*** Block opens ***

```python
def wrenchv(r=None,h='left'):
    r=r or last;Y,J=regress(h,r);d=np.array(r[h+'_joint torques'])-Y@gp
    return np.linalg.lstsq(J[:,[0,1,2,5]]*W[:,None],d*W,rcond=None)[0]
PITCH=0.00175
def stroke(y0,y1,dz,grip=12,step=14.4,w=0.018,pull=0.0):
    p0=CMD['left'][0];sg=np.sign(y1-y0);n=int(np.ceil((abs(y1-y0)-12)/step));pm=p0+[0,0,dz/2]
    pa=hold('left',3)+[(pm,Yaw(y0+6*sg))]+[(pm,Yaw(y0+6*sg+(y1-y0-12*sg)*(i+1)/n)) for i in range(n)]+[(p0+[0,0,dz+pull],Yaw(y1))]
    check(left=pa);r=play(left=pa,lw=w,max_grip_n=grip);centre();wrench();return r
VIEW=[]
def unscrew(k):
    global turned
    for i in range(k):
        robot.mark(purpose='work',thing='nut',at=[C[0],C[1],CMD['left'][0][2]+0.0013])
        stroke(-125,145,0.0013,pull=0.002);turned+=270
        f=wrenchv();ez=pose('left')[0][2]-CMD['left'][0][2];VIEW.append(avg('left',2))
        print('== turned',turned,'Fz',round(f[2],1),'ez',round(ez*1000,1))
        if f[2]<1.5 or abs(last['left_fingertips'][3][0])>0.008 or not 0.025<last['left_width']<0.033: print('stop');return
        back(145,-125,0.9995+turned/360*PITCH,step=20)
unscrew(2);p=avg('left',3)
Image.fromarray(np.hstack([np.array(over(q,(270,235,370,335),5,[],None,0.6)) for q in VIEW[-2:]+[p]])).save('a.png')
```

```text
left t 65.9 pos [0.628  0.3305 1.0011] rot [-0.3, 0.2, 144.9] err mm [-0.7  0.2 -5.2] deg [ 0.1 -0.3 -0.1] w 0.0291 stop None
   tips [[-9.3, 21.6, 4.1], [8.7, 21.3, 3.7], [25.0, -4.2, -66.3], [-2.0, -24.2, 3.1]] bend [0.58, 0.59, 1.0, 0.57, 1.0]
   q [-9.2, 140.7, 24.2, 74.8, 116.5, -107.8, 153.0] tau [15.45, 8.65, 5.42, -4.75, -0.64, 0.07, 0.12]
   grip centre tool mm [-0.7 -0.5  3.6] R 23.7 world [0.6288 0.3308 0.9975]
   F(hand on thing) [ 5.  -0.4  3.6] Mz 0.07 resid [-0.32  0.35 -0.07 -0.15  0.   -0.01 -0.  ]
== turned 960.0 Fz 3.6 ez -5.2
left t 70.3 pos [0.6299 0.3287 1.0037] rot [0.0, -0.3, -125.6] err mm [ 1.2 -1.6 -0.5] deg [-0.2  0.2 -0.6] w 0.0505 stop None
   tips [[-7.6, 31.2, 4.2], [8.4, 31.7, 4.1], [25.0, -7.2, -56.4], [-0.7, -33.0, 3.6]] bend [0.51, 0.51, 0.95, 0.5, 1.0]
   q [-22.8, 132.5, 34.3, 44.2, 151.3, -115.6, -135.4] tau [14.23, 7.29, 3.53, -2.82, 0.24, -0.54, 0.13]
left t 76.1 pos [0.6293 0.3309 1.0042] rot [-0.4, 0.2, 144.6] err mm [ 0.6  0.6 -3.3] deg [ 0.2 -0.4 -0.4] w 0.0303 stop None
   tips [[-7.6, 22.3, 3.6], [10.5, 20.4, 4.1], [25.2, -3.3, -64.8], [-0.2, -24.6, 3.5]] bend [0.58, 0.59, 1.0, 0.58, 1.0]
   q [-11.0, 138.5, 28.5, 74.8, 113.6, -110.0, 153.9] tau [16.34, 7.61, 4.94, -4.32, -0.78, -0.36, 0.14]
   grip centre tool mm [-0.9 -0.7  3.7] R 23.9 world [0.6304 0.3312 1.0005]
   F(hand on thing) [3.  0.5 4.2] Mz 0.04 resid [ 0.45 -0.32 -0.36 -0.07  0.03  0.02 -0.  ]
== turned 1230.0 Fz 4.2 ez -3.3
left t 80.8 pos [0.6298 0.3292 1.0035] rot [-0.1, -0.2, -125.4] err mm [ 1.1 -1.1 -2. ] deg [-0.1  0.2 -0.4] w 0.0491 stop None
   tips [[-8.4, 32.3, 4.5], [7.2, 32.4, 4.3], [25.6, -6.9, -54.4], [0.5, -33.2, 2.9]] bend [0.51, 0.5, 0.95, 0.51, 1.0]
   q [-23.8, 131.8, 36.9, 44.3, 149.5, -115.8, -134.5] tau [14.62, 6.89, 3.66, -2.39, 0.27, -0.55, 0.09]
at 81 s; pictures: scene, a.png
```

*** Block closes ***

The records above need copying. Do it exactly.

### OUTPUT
```python
def wrenchv(r=None,h='left'):
    r=r or last;Y,J=regress(h,r);d=np.array(r[h+'_joint torques'])-Y@gp
    return np.linalg.lstsq(J[:,[0,1,2,5]]*W[:,None],d*W,rcond=None)[0]
PITCH=0.00175
def stroke(y0,y1,dz,grip=12,step=14.4,w=0.018,pull=0.0):
    p0=CMD['left'][0];sg=np.sign(y1-y0);n=int(np.ceil((abs(y1-y0)-12)/step));pm=p0+[0,0,dz/2]
    pa=hold('left',3)+[(pm,Yaw(y0+6*sg))]+[(pm,Yaw(y0+6*sg+(y1-y0-12*sg)*(i+1)/n)) for i in range(n)]+[(p0+[0,0,dz+pull],Yaw(y1))]
    check(left=pa);r=play(left=pa,lw=w,max_grip_n=grip);centre();wrench();return r
VIEW=[]
def unscrew(k):
    global turned
    for i in range(k):
        robot.mark(purpose='work',thing='nut',at=[C[0],C[1],CMD['left'][0][2]+0.0013])
        stroke(-125,145,0.0013,pull=0.002);turned+=270
        f=wrenchv();ez=pose('left')[0][2]-CMD['left'][0][2];VIEW.append(avg('left',2))
        print('== turned',turned,'Fz',round(f[2],1),'ez',round(ez*1000,1))
        if f[2]<1.5 or abs(last['left_fingertips'][3][0])>0.008 or not 0.025<last['left_width']<0.033: print('stop');return
        back(145,-125,0.9995+turned/360*PITCH,step=20)
unscrew(2);p=avg('left',3)
Image.fromarray(np.hstack([np.array(over(q,(270,235,370,335),5,[],None,0.6)) for q in VIEW[-2:]+[p]])).save('a.png')
```

```text
left t 65.9 pos [0.628  0.3305 1.0011] rot [-0.3, 0.2, 144.9] err mm [-0.7  0.2 -5.2] deg [ 0.1 -0.3 -0.1] w 0.0291 stop None
   tips [[-9.3, 21.6, 4.1], [8.7, 21.3, 3.7], [25.0, -4.2, -66.3], [-2.0, -24.2, 3.1]] bend [0.58, 0.59, 1.0, 0.57, 1.0]
   q [-9.2, 140.7, 24.2, 74.8, 116.5, -107.8, 153.0] tau [15.45, 8.65, 5.42, -4.75, -0.64, 0.07, 0.12]
   grip centre tool mm [-0.7 -0.5  3.6] R 23.7 world [0.6288 0.3308 0.9975]
   F(hand on thing) [ 5.  -0.4  3.6] Mz 0.07 resid [-0.32  0.35 -0.07 -0.15  0.   -0.01 -0.  ]
== turned 960.0 Fz 3.6 ez -5.2
left t 70.3 pos [0.6299 0.3287 1.0037] rot [0.0, -0.3, -125.6] err mm [ 1.2 -1.6 -0.5] deg [-0.2  0.2 -0.6] w 0.0505 stop None
   tips [[-7.6, 31.2, 4.2], [8.4, 31.7, 4.1], [25.0, -7.2, -56.4], [-0.7, -33.0, 3.6]] bend [0.51, 0.51, 0.95, 0.5, 1.0]
   q [-22.8, 132.5, 34.3, 44.2, 151.3, -115.6, -135.4] tau [14.23, 7.29, 3.53, -2.82, 0.24, -0.54, 0.13]
left t 76.1 pos [0.6293 0.3309 1.0042] rot [-0.4, 0.2, 144.6] err mm [ 0.6  0.6 -3.3] deg [ 0.2 -0.4 -0.4] w 0.0303 stop None
   tips [[-7.6, 22.3, 3.6], [10.5, 20.4, 4.1], [25.2, -3.3, -64.8], [-0.2, -24.6, 3.5]] bend [0.58, 0.59, 1.0, 0.58, 1.0]
   q [-11.0, 138.5, 28.5, 74.8, 113.6, -110.0, 153.9] tau [16.34, 7.61, 4.94, -4.32, -0.78, -0.36, 0.14]
   grip centre tool mm [-0.9 -0.7  3.7] R 23.9 world [0.6304 0.3312 1.0005]
   F(hand on thing) [3.  0.5 4.2] Mz 0.04 resid [ 0.45 -0.32 -0.36 -0.07  0.03  0.02 -0.  ]
== turned 1230.0 Fz 4.2 ez -3.3
left t 80.8 pos [0.6298 0.3292 1.0035] rot [-0.1, -0.2, -125.4] err mm [ 1.1 -1.1 -2. ] deg [-0.1  0.2 -0.4] w 0.0491 stop None
   tips [[-8.4, 32.3, 4.5], [7.2, 32.4, 4.3], [25.6, -6.9, -54.4], [0.5, -33.2, 2.9]] bend [0.51, 0.5, 0.95, 0.51, 1.0]
   q [-23.8, 131.8, 36.9, 44.3, 149.5, -115.8, -134.5] tau [14.62, 6.89, 3.66, -2.39, 0.27, -0.55, 0.09]
at 81 s; pictures: scene, a.png
```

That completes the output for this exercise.